特にジャパンにとって重要なのは、攻めてる場合のキックは決してイージーにタッチを切らないようにすること。ラインぎりぎりに、相手の方がタッチに逃げるような位置に蹴り込む。いくら大きく地域をゲインしても、相手ボールラインアウトになればそこから大きく切り返されるのは必至。時々ミスキックに見えたタッチを切らないキックはそれを意図してのものだったのではないでしょうか。

後はディフェンス面。もう少し力強さを増してくれれば(太れということではありませんよ)、他のバックスの負担が軽減されるでしょう。 WC本大会まではまだ1年以上もありますから何とかしてくれるものと思います。

兎に角キレなかった
前半から飛ばしたジャパンは後半中頃からはかなりバテバテになりながらも、集中力を最後まで良く持続させました。

象徴的だったのが後半20分、岩淵が一人で抜け出しながら、味方のフォローがなく、相手に捕まってターンオーバーされた場面。今までなら突然やってきた思いもかけぬピンチに対応できず、あっという間にトライに結び付けられたりしたものです。 今日はこの場面でも皆がしっかりとカバーして何とか凌ぎ切りました。ピンチになっても動じない強さが少しずつ備わってきたようです。今までのジャパンとは一味も二味も違っていました。

ロスタイムでの2トライはまあご愛敬でしょう。
あの時点では44−15と29点もリードがあり、どう転んでも負けない点差でしたから。今回のはそれほど問題視することは無いような気がします。(今まで日本が強豪チーム相手に大差で負けながらも何とかトライを一つ二つ取ったりしたのは、こんな場面が多かったはずです。私たちは「良くやった!」と喜びますが、実際のところ、勝敗の行方が完全に決まった後のトライなど、いくら取っても取られてもあまり意味がないのかもしれません。もちろん負けている場面であのような集中力のないプレーをすれば、観客の罵声を浴びることになるでしょうが)。

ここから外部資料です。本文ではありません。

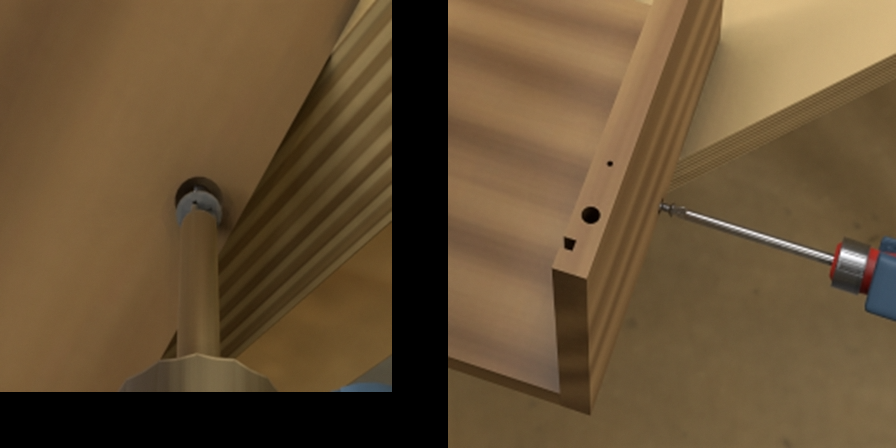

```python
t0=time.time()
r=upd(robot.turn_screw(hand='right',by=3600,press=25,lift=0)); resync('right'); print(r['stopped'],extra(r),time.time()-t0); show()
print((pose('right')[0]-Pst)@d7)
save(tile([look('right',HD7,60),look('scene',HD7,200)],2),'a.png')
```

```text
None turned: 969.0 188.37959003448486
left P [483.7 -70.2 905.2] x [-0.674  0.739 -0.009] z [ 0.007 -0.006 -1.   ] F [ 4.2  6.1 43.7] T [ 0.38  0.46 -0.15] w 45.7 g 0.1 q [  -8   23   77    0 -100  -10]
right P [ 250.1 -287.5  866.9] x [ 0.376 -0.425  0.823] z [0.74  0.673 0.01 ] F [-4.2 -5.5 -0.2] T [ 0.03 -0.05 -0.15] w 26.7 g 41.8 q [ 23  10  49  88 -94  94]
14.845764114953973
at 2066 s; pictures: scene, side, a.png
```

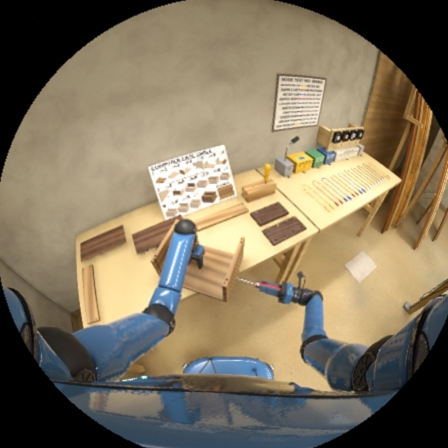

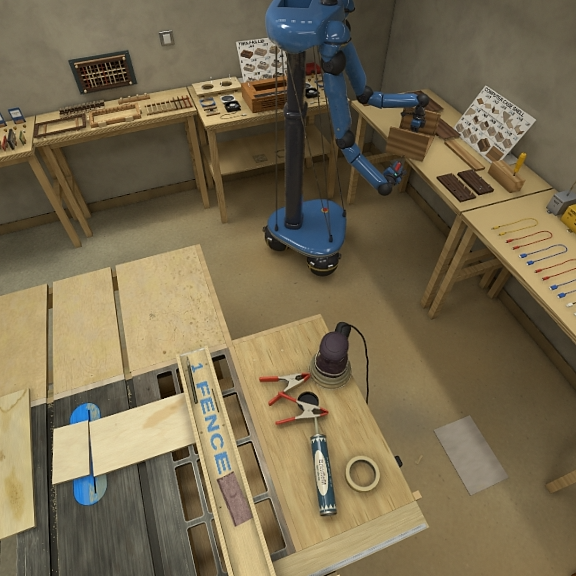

ただし、シンガポール予選や本大会でも前半から飛ばしていく為、疲労がかなり早めに来ることは十分に予想されます。徹底したスタミナ作りの為の練習は欠かせませんが、ここは一つばてることを前提にしたゲームプランを立てる、というのも一考ではないでしょうか。 後半35分頃に何人かの選手を交代させましたが、あれでは遅すぎます。サッカーと同じように、残り20分で必ず選手を3人くらい交替するような戦術を徹底するのも面白いと思うのですが。スーパーサブ的な選手を育てると言うか…(パシリムでは伊藤選手がそのような使われ方をしていましたが)。

やはり若かったアルゼンチン
アルゼンチンは若い選手が多かったためか、序盤に日本に大きくリードされたことでかなり動揺してしまったようです。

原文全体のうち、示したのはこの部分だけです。